Material supply: Solar manufacturing requires silicon, silver, copper, aluminum, and glass. Silver use in solar cells is a growing concern — the industry consumed 20% of global silver production in 2024. Manufacturers are reducing silver content per cell (from 100mg to under 50mg) and developing silver-free metallization using copper plating. For some thin-film technologies, indium, gallium, or tellurium are needed, though in small quantities.

Challenges and the Path Forward

Intermittency: Solar only generates electricity during daylight hours and output varies with weather. This challenge is addressed through energy storage, grid interconnection, demand flexibility, and complementary generation sources like wind (which often peaks when solar is low) and geothermal (which provides 24/7 baseload).

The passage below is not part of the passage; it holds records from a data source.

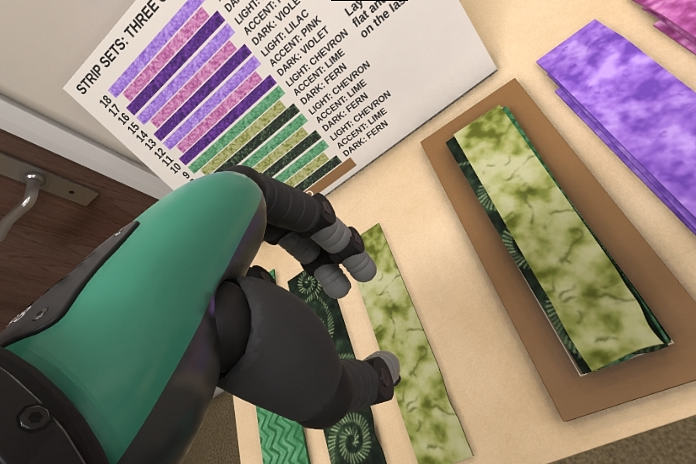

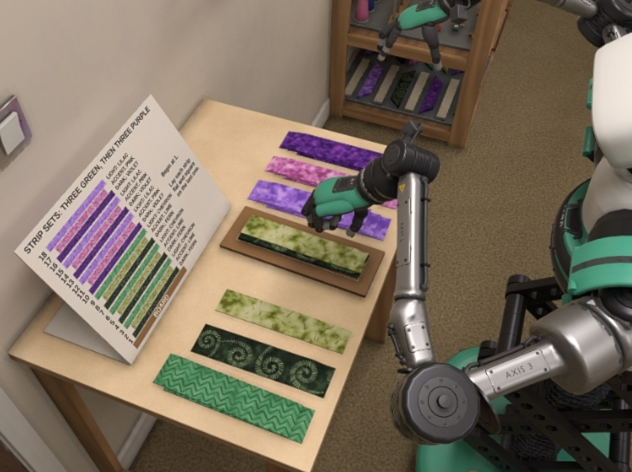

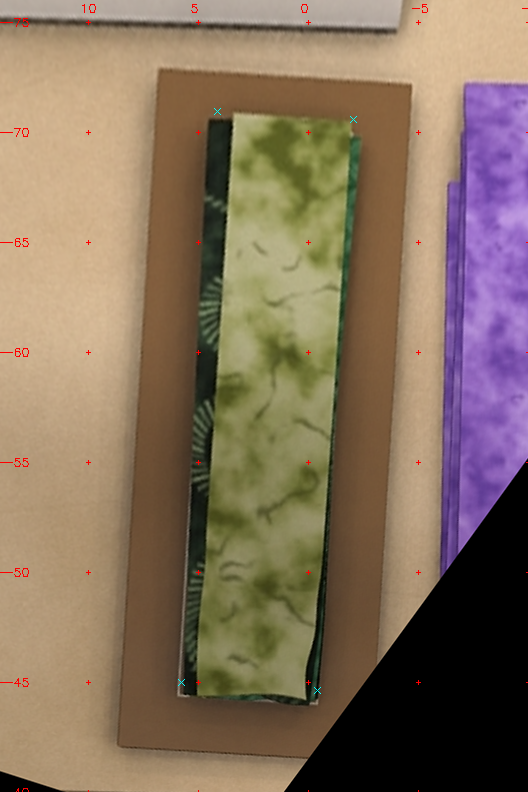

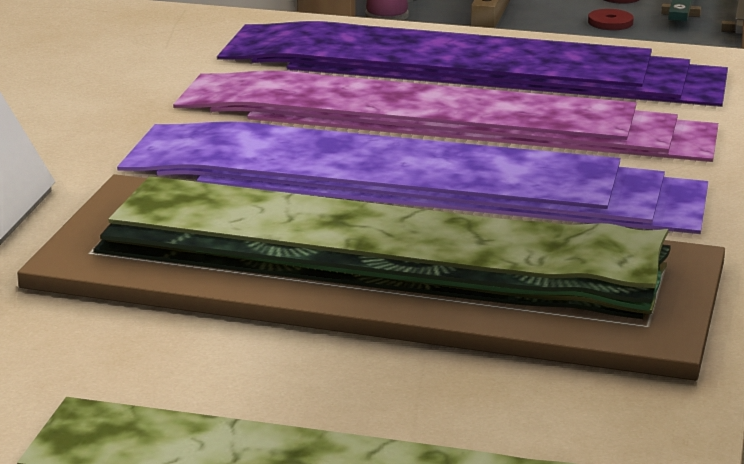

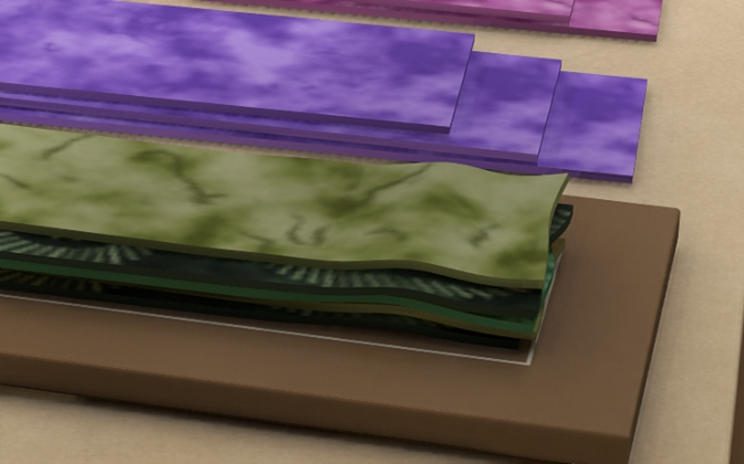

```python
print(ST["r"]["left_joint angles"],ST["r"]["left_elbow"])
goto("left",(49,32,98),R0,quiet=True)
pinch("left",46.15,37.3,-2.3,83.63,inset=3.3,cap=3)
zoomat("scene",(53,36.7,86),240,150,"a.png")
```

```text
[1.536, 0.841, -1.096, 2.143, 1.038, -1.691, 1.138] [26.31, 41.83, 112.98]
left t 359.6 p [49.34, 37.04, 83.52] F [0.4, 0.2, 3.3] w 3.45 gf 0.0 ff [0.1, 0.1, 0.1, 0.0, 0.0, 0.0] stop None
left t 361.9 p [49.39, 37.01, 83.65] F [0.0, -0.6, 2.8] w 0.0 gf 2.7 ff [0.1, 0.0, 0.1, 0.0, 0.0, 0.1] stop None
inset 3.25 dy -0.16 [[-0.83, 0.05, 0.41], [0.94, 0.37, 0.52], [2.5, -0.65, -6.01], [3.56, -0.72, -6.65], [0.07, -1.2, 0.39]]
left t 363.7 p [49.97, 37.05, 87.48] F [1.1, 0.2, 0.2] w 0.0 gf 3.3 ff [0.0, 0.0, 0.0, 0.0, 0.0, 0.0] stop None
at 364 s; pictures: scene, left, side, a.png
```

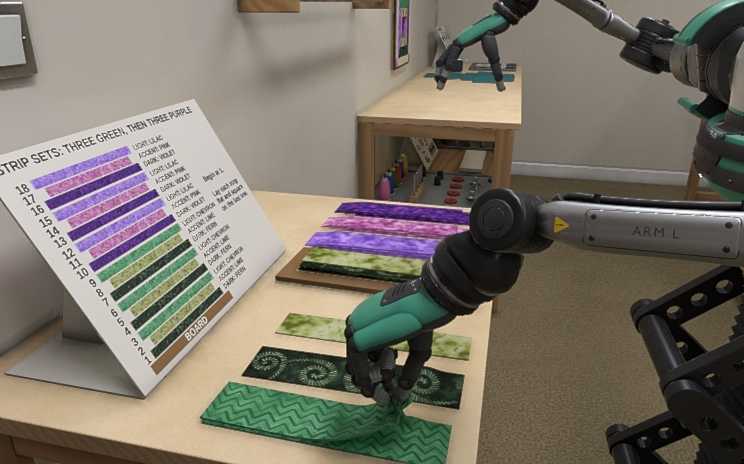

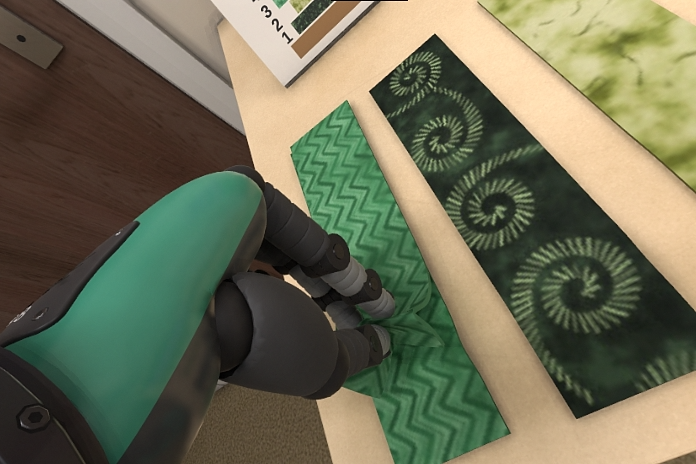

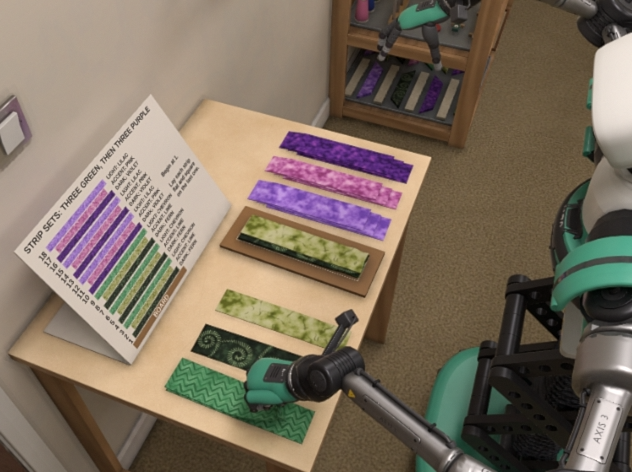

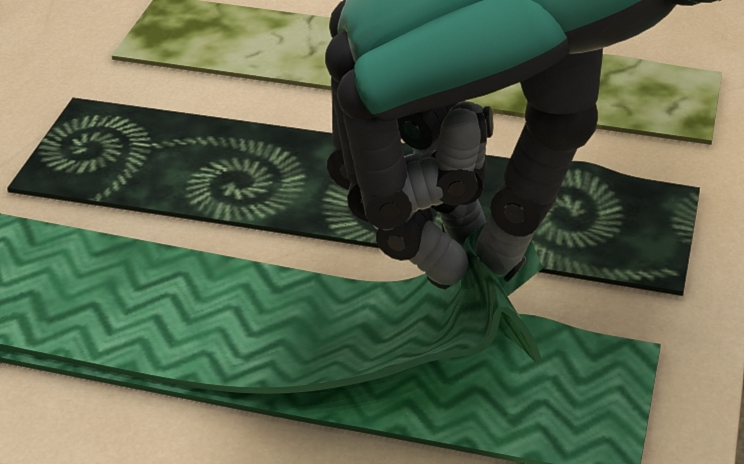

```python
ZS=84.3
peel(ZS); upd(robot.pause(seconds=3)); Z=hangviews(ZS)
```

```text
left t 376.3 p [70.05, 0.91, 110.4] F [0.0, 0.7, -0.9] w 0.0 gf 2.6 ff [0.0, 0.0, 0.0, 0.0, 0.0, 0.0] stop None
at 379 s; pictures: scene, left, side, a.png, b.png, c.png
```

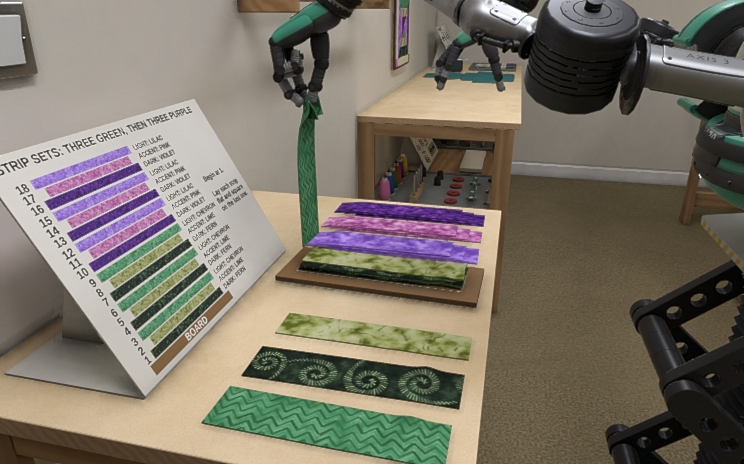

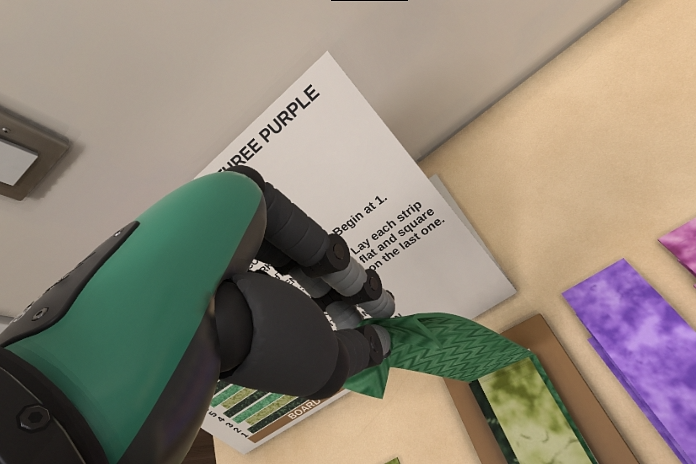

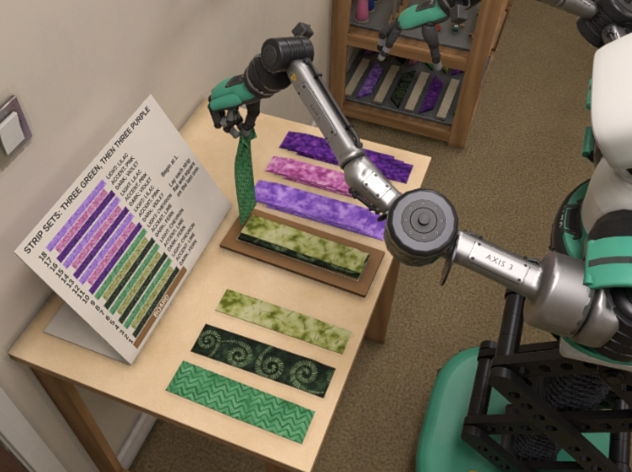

End-of-life recycling: With panels lasting 25-30+ years, the first wave of mass deployments is approaching end-of-life. The EU already mandates solar panel recycling, recovering 95%+ of materials including silicon, silver, copper, and glass. The solar panel recycling industry is expected to be a $2.7 billion market by 2030 — a critical circular economy challenge and opportunity.

Despite these challenges, solar energy's trajectory is clear. The International Renewable Energy Agency (IRENA) projects that solar will provide 30-40% of global electricity by 2050, requiring cumulative installations of 14-18 TW. With continued cost declines, efficiency improvements, storage integration, and manufacturing diversification, solar energy is the backbone of the clean energy transition.